Steve Roach, Skeleton Keys

roach_skelYes, sequencer music can be repetitive. But two things: one, we’ve known this for decades and for many of us, knowing hasn’t dampened our love of it. Two, in the hands of Steve Roach, who started in this sphere, took a long trip through so many other realms of electronic music and now returns to his hands-on, purely analog roots with Skeleton Keys, the dynamics of repetition take on a new timbre. He’s not trying to reinvent or reinvigorate the style here; he’s clearly just digging on coming home. If you’ve been along for the ride this whole time, the reverse-echoing intro to “The Only Way In” is like a vortex pulling you back the man’s early work. For me, it was a familiar sound, one I greeted with a broad smile, like seeing an old friend again. (And damned if I can remember which song I’m reminded of. Ah, age.) And, yes, both the opener and its followup, “The Function and the Form,” are deliciously old school, but the strength of Skeleton Keys is that is doesn’t just linger in that zone. Roach is a couple decades more experienced than the guy who created Now and Empetus, and he’s got a smoother hand. “It’s All Connected” shifts the feel toward a more subtle groove, reminiscent of the zones he played with on Immersion 5. This track spreads the sequencer bits out more, finds an easier rhythmic stride, and lets the focus fall more squarely on slow-breathing pads in the background. It’s also a welcome shift in pace after the high-speed runs of the two tracks before it, and it slips very smoothly into the just-slightly-faster beats of “Outer Weave.” Outside of the fact that I have always enjoyed this style of music, the more I listen to Skeleton Keys the more I’m aware that what I’m really enjoying about it is the seamless juggling of lines, pulses, and pads and they way the come together. On “Escher’s Dream Is Dreaming,” there’s a great sense of Roach as the patient conductor, deftly cue’ing his various phrases, picking and choosing and just watching the sound build around him. There are some great uses of small textural sounds hiding in here, skittering and burbling beneath the main lines. By the end of the album, we understand that the guy standing behind the modular rack might in many ways be the same one who caught the analog bug 40 years ago and switched us on with Now, but the man behind Skeleton Keys is a more confident, deeper composer—who has never lost his sense of play.

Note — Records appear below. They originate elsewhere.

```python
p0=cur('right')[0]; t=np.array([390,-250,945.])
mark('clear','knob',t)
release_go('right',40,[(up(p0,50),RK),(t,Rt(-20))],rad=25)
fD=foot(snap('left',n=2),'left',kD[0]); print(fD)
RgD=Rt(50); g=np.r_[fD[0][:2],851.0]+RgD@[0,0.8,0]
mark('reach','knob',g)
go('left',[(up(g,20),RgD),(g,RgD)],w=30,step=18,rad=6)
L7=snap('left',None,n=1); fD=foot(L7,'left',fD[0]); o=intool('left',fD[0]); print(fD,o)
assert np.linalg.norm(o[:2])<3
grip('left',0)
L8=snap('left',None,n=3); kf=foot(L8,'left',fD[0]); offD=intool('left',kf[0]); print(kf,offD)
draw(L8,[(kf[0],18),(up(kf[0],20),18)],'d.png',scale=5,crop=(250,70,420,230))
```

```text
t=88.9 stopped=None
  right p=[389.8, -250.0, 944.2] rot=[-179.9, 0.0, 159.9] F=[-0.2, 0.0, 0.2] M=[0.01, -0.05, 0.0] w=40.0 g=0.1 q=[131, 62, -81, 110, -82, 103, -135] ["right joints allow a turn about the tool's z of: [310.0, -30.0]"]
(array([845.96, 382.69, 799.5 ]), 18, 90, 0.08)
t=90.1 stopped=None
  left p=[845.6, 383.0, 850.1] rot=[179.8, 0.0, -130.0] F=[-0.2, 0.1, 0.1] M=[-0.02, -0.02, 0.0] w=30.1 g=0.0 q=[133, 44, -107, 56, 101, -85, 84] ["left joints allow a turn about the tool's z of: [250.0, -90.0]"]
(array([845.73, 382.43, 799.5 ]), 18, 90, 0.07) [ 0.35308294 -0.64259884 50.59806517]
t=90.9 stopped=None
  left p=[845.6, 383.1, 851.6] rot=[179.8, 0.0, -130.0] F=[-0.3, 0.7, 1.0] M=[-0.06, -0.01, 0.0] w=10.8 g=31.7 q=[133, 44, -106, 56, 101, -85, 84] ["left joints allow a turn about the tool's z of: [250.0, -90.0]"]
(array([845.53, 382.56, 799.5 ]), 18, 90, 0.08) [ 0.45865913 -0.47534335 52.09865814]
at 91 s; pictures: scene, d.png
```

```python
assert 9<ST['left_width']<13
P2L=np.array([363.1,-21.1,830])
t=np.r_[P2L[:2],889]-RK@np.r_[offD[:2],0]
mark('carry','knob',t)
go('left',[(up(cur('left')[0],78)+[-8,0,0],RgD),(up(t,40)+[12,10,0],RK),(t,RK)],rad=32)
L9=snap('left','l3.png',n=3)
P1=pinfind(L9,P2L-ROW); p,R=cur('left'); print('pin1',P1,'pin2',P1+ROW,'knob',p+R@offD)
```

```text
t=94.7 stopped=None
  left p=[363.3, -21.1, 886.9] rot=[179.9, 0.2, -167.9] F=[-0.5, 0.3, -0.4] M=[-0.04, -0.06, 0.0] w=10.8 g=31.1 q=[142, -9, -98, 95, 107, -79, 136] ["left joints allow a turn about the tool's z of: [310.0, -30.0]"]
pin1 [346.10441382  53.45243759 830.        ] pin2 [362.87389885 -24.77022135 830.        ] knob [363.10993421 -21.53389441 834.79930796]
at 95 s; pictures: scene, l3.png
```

Available from Steve Roach’s web site and Projekt.

One thought on “Steve Roach, Skeleton Keys

  1. I’m compelled to count this release among Roach’s finest work. I’m wondering if the title for “The Function And The Form” was in any way a hat tip to the song “Vital Signs” by Rush, which even starts with a bold synth sequence (although, sounding nothing like that of Roach). Either way, Roach is on top of his game here.